The magic though, happened the first night we were there. After pitching our tents, cooking dinner and imbibing a few drinks, someone said 'Let's climb the Tor!'. Which we all agreed was a great idea. My memory is that we merely scrambled through a hedge and found ourselves at the foot of the Tor - although I'm sure it can't have been that simple. We began to climb in the gathering twilight. The climb was steep but relatively quick (then again I was a lot younger!). We arrived at the top breathless and exuberant, and turned to look back in the direction we had come. The most beautiful full moon, huge, yellow, was just rising. Dumbstruck by magic and beauty we stood in awed silence. We had not planned this, we hadn't even registered that it was a full moon that weekend. Serendipity had led us to this moment. The magic of Glastonbury, again.

*****

Later, Glastonbury became a place of pilgrimage for me. I visited alone and with friends, usually managing at least one trip a year. When our friends Kevin and Ann's children were younger, the group of us spent some memorable camping holidays there. Later, I discovered Avalon Witchcamp (later Avalon Spring) which was usually held a few miles from Glastonbury and my pilgrimages became tied in with an annual visit to Witchcamp.
Then the kids grew up and the camping holidays petered out. Avalon Spring ran its course and came to an end. Life got in the way and trips to Glastonbury became less regular. Until this year, when my friend Suzanne suggested a trip together. And so we agreed to go to Glastonbury...


*****

Thursday, 9th April
From the outset, everything runs smoothly. The weather forecasters warn of changeable conditions, but we have glorious sunshine the whole time. I am delayed leaving home and worry that I'll be late picking Suzanne up from her train at Bristol, but somehow I arrive with 5 minutes to spare and find a parking space right by the station although the car-park is packed. On arrival in Glastonbury we head straight for the wonderful Rainbow's End and treat ourselves to a delicious lunch. Then a bit of retail therapy and on to our B'n'B which is delightful and conveniently located.
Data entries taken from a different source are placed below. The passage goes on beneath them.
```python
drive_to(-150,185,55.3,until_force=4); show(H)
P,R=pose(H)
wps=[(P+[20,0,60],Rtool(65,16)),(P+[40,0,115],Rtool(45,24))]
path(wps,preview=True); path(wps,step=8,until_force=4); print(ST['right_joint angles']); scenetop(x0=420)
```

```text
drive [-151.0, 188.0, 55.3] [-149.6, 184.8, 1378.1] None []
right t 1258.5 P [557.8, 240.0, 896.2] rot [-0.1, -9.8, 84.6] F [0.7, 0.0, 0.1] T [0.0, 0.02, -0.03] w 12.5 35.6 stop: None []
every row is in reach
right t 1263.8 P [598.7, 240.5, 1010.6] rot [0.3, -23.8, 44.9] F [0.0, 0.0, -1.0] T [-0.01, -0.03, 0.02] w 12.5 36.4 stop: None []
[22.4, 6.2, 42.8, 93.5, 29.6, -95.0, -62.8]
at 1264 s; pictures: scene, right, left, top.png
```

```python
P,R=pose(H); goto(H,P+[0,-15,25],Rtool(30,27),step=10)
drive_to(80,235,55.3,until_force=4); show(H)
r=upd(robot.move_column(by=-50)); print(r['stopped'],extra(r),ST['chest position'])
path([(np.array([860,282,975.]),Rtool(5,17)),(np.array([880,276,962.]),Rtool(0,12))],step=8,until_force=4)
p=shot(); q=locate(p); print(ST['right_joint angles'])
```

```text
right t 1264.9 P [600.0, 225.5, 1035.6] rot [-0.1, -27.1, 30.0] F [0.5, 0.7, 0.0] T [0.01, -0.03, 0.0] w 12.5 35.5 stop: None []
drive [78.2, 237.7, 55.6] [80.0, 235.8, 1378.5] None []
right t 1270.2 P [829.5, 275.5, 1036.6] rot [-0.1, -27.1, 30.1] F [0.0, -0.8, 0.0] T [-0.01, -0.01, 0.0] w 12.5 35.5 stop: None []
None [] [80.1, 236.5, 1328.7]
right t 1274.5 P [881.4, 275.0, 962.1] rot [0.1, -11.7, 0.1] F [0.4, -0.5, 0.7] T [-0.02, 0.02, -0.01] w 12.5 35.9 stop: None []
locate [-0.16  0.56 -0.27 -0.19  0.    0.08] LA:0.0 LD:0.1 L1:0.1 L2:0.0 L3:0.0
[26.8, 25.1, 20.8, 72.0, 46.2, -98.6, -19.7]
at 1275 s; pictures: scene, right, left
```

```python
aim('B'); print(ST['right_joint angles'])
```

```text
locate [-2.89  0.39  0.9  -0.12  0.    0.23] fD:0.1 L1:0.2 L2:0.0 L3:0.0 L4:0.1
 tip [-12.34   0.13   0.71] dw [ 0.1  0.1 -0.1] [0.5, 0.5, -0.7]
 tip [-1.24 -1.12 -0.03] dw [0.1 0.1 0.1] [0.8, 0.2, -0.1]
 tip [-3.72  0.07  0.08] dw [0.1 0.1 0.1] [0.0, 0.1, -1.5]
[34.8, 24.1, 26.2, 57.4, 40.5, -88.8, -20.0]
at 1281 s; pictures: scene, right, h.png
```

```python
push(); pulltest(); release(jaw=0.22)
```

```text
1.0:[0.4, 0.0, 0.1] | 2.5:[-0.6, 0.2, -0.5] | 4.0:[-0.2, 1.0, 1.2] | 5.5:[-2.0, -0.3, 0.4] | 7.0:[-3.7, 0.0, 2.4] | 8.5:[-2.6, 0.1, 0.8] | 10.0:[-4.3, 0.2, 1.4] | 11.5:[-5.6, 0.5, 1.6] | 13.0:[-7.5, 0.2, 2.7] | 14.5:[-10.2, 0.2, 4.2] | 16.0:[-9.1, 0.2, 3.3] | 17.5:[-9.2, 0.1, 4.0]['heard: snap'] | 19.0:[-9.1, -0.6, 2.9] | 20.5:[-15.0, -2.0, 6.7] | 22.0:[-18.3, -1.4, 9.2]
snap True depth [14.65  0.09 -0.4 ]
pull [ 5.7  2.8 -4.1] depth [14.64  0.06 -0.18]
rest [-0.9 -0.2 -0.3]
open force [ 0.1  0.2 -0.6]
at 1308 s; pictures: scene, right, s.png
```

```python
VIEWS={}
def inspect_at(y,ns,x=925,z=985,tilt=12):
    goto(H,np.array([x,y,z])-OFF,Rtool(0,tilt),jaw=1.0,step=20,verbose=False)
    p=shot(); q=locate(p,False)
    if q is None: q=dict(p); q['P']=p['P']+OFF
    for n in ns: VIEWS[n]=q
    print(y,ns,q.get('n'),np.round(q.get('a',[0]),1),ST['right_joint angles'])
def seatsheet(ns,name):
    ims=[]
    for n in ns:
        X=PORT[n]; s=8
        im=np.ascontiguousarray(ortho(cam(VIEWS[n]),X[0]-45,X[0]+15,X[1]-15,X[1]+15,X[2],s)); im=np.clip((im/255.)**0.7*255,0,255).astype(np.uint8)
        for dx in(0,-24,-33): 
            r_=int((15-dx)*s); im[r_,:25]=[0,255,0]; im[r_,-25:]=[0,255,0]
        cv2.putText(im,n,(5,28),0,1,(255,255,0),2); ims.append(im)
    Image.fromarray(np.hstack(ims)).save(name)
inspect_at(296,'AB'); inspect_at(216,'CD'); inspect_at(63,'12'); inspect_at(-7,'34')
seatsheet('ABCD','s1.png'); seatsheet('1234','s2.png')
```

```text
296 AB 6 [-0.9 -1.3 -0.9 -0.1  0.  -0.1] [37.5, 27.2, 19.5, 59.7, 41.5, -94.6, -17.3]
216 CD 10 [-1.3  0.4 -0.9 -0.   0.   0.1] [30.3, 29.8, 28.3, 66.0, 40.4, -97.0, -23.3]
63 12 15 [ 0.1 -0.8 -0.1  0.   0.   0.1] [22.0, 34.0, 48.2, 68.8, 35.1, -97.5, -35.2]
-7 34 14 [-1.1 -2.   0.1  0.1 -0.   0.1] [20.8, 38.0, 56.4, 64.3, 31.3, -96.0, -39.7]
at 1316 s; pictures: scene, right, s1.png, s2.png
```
Fabulous mask spotted in a shop window

At the B'n'B I make use of the free Wifi to check in with the rest of the world, discovering via Facebook that our friend Naomi is also in town, although leaving tomorrow. We send her a message hoping we can meet up that evening, and also contact my brother Mike (who lives in Somerset) and my friend Becky who has recently moved to Glastonbury.

We don't hear back before going out for dinner to the Who'd a Thought It in Northload Street, but who should walk in just as we are finishing dinner than Naomi! It turns out she isn't leaving until the following afternoon, so we make arrangements to meet on the Tor for a picnic tomorrow.

Friday, 10th April
Up and out bright and early after breakfast to get some goodies for our picnic. Then on to the tranquillity of Chalice Well Gardens, a place that somehow draws me more these days than the Tor. I have visited the gardens more times than I can remember over the years, but today is special. We arrive just as the gardens are opening, and have the place completely to ourselves for a little while. We make straight for the Wellhead at the top of the gardens, often crowded with people. Today it is just the two of us, though posies and candles remain from previous visitors.


We sit in silence, listening to the threads of birdsong weaving around us and the timeless flow of water through the Well; ever constant, ever changing, eternally flowing. Relaxing, I close my eyes, feeling such a sense of peace and healing. Be here now, the place says to me. Healing is here for you, freely given. The source is constant. I often have a hard time accepting gifts, help, kindness, compliments, nurturing from others. I am more comfortable giving these things. But this time, at Chalice Well I am able to relax and accept what is being offered me, and I can feel it sinking into me, my heart, my blood, my bones. Deep healing, long overdue. I know it is OK to relax and accept this gift, so freely given.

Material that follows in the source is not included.